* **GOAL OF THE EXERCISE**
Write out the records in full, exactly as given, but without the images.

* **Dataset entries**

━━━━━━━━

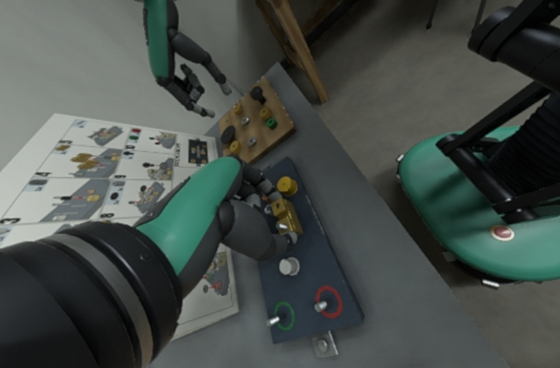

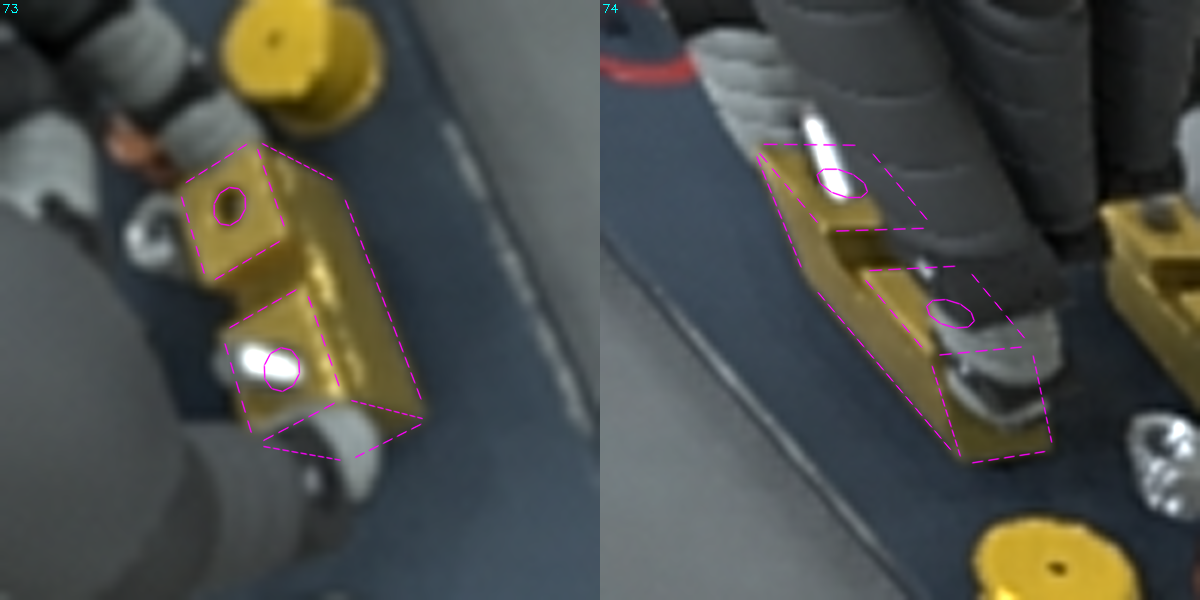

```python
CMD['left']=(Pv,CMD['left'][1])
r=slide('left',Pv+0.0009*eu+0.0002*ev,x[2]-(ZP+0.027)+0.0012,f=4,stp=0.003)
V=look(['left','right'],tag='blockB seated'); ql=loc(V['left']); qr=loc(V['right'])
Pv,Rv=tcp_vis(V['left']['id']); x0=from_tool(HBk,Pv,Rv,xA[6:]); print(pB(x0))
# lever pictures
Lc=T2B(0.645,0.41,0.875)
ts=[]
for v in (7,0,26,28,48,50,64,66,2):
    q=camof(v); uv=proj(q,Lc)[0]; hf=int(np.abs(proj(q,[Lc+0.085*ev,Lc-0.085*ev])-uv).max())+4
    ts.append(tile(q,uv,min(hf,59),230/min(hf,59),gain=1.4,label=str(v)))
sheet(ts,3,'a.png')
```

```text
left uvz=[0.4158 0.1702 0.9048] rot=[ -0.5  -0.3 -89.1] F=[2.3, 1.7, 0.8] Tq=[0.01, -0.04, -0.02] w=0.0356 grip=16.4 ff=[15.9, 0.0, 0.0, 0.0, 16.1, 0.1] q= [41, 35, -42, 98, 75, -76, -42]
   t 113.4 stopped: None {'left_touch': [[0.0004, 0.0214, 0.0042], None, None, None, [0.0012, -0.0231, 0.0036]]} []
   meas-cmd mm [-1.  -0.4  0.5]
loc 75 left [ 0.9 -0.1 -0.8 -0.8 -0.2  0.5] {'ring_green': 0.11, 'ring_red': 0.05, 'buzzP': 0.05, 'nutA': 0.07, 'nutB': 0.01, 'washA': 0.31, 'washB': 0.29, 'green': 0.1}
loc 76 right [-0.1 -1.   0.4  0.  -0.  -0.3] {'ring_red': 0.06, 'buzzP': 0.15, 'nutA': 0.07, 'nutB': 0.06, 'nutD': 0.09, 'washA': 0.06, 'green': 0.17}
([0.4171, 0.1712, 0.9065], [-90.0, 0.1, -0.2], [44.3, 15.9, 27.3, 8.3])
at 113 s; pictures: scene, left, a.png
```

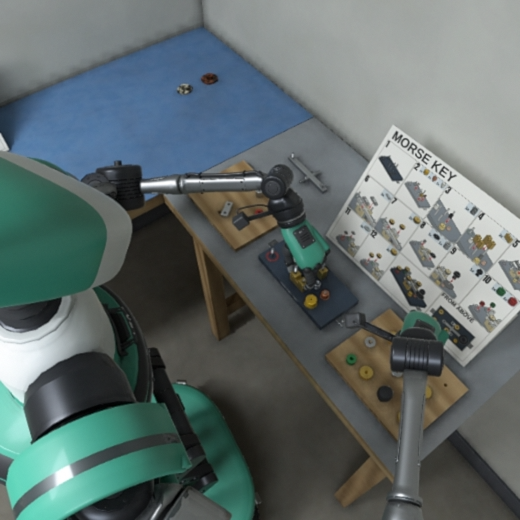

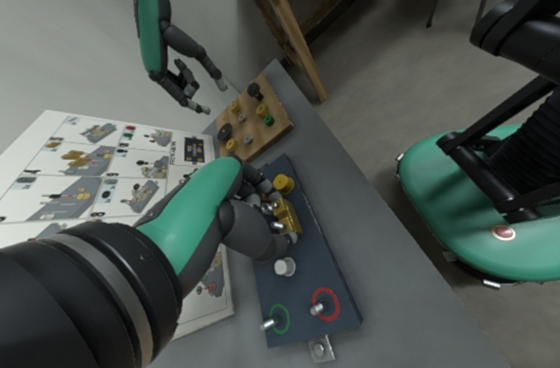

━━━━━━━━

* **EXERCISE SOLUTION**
```python
CMD['left']=(Pv,CMD['left'][1])
r=slide('left',Pv+0.0009*eu+0.0002*ev,x[2]-(ZP+0.027)+0.0012,f=4,stp=0.003)
V=look(['left','right'],tag='blockB seated'); ql=loc(V['left']); qr=loc(V['right'])
Pv,Rv=tcp_vis(V['left']['id']); x0=from_tool(HBk,Pv,Rv,xA[6:]); print(pB(x0))
# lever pictures
Lc=T2B(0.645,0.41,0.875)
ts=[]
for v in (7,0,26,28,48,50,64,66,2):
    q=camof(v); uv=proj(q,Lc)[0]; hf=int(np.abs(proj(q,[Lc+0.085*ev,Lc-0.085*ev])-uv).max())+4
    ts.append(tile(q,uv,min(hf,59),230/min(hf,59),gain=1.4,label=str(v)))
sheet(ts,3,'a.png')
```

```text
left uvz=[0.4158 0.1702 0.9048] rot=[ -0.5  -0.3 -89.1] F=[2.3, 1.7, 0.8] Tq=[0.01, -0.04, -0.02] w=0.0356 grip=16.4 ff=[15.9, 0.0, 0.0, 0.0, 16.1, 0.1] q= [41, 35, -42, 98, 75, -76, -42]
   t 113.4 stopped: None {'left_touch': [[0.0004, 0.0214, 0.0042], None, None, None, [0.0012, -0.0231, 0.0036]]} []
   meas-cmd mm [-1.  -0.4  0.5]
loc 75 left [ 0.9 -0.1 -0.8 -0.8 -0.2  0.5] {'ring_green': 0.11, 'ring_red': 0.05, 'buzzP': 0.05, 'nutA': 0.07, 'nutB': 0.01, 'washA': 0.31, 'washB': 0.29, 'green': 0.1}
loc 76 right [-0.1 -1.   0.4  0.  -0.  -0.3] {'ring_red': 0.06, 'buzzP': 0.15, 'nutA': 0.07, 'nutB': 0.06, 'nutD': 0.09, 'washA': 0.06, 'green': 0.17}
([0.4171, 0.1712, 0.9065], [-90.0, 0.1, -0.2], [44.3, 15.9, 27.3, 8.3])
at 113 s; pictures: scene, left, a.png
```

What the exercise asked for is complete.